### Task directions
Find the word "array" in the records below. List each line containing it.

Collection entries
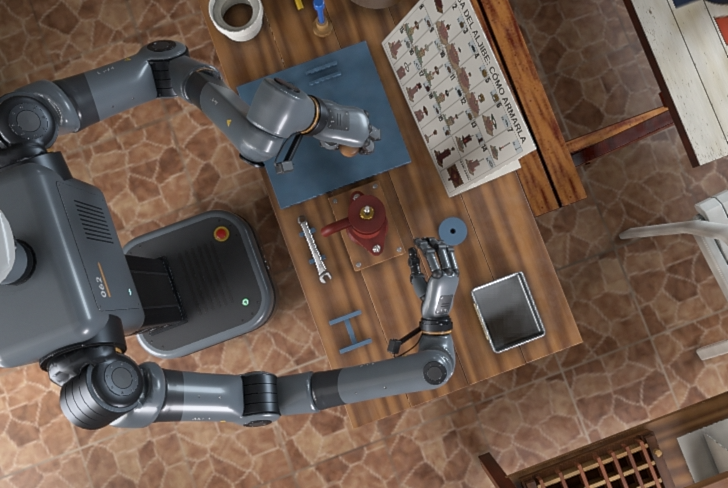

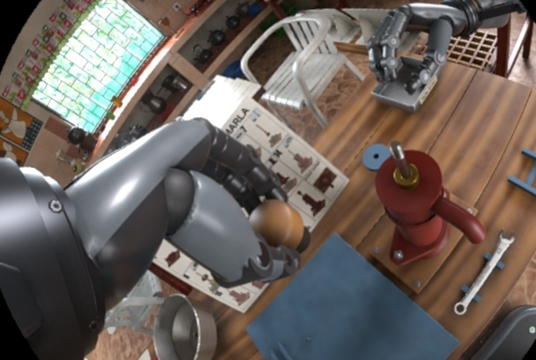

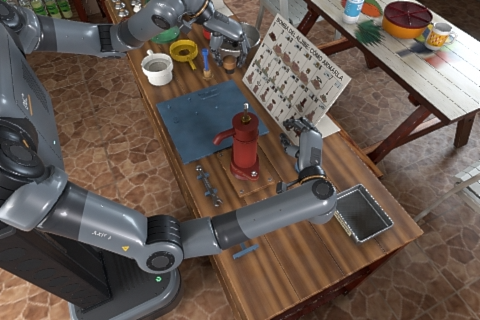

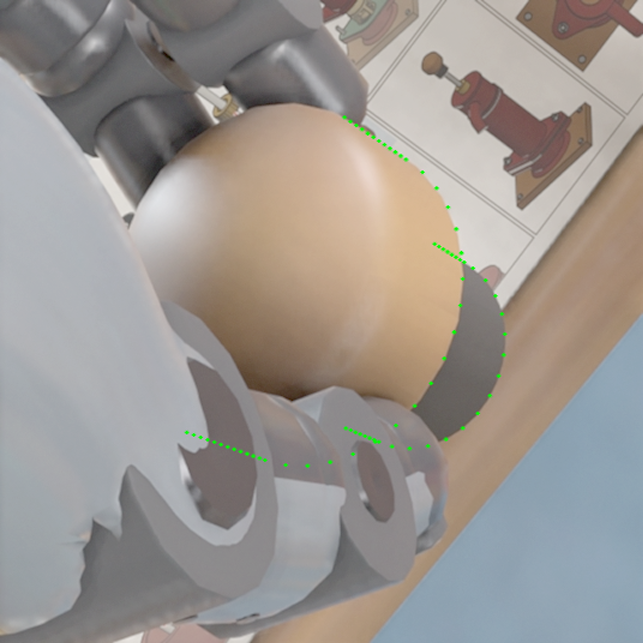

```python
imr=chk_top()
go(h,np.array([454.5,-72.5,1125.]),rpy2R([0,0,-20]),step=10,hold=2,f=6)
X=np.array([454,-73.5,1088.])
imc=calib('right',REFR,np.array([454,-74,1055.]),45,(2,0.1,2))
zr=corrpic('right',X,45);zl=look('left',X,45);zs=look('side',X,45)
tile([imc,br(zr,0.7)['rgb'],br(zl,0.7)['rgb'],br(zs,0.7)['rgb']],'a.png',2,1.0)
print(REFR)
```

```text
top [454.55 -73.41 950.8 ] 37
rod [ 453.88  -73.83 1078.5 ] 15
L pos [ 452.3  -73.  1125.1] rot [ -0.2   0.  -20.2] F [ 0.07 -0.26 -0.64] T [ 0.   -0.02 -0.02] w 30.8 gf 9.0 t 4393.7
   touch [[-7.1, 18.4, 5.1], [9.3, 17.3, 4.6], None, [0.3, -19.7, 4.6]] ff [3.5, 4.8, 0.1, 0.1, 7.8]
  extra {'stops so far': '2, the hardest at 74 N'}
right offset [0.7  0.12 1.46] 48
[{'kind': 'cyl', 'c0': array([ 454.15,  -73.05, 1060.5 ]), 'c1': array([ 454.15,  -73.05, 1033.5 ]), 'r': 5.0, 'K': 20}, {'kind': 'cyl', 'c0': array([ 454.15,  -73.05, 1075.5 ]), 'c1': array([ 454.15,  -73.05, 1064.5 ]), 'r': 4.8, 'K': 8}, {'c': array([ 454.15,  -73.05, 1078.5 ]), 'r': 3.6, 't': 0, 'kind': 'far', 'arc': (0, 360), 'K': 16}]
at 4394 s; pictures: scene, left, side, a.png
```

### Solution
go(h,np.array([454.5,-72.5,1125.]),rpy2R([0,0,-20]),step=10,hold=2,f=6)
X=np.array([454,-73.5,1088.])
imc=calib('right',REFR,np.array([454,-74,1055.]),45,(2,0.1,2))
[{'kind': 'cyl', 'c0': array([ 454.15,  -73.05, 1060.5 ]), 'c1': array([ 454.15,  -73.05, 1033.5 ]), 'r': 5.0, 'K': 20}, {'kind': 'cyl', 'c0': array([ 454.15,  -73.05, 1075.5 ]), 'c1': array([ 454.15,  -73.05, 1064.5 ]), 'r': 4.8, 'K': 8}, {'c': array([ 454.15,  -73.05, 1078.5 ]), 'r': 3.6, 't': 0, 'kind': 'far', 'arc': (0, 360), 'K': 16}]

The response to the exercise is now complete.